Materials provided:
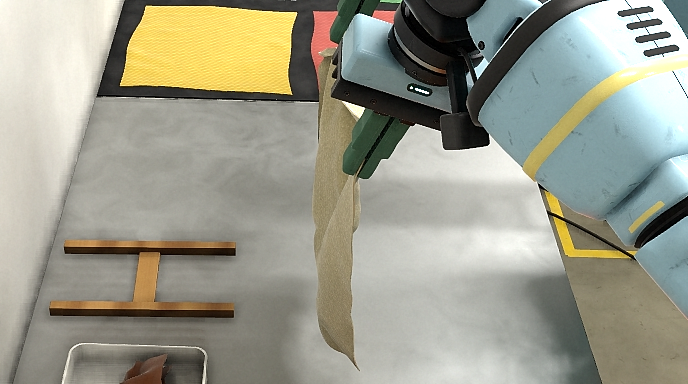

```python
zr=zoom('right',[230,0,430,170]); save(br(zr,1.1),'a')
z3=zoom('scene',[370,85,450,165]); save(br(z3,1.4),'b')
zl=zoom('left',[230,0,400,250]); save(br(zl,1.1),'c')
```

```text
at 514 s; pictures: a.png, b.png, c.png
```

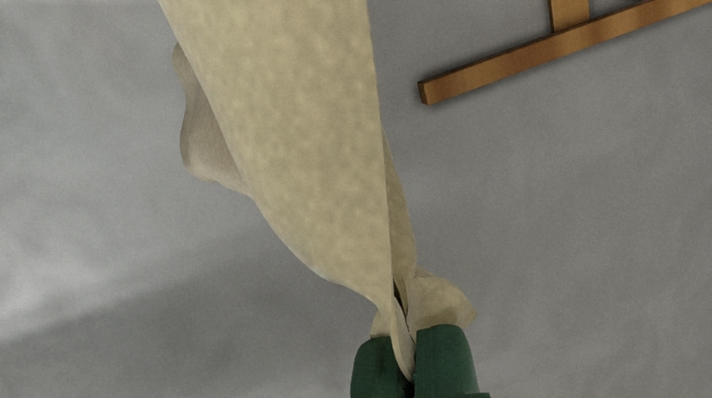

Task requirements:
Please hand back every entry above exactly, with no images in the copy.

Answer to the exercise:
```python
zr=zoom('right',[230,0,430,170]); save(br(zr,1.1),'a')
z3=zoom('scene',[370,85,450,165]); save(br(z3,1.4),'b')
zl=zoom('left',[230,0,400,250]); save(br(zl,1.1),'c')
```

```text
at 514 s; pictures: a.png, b.png, c.png
```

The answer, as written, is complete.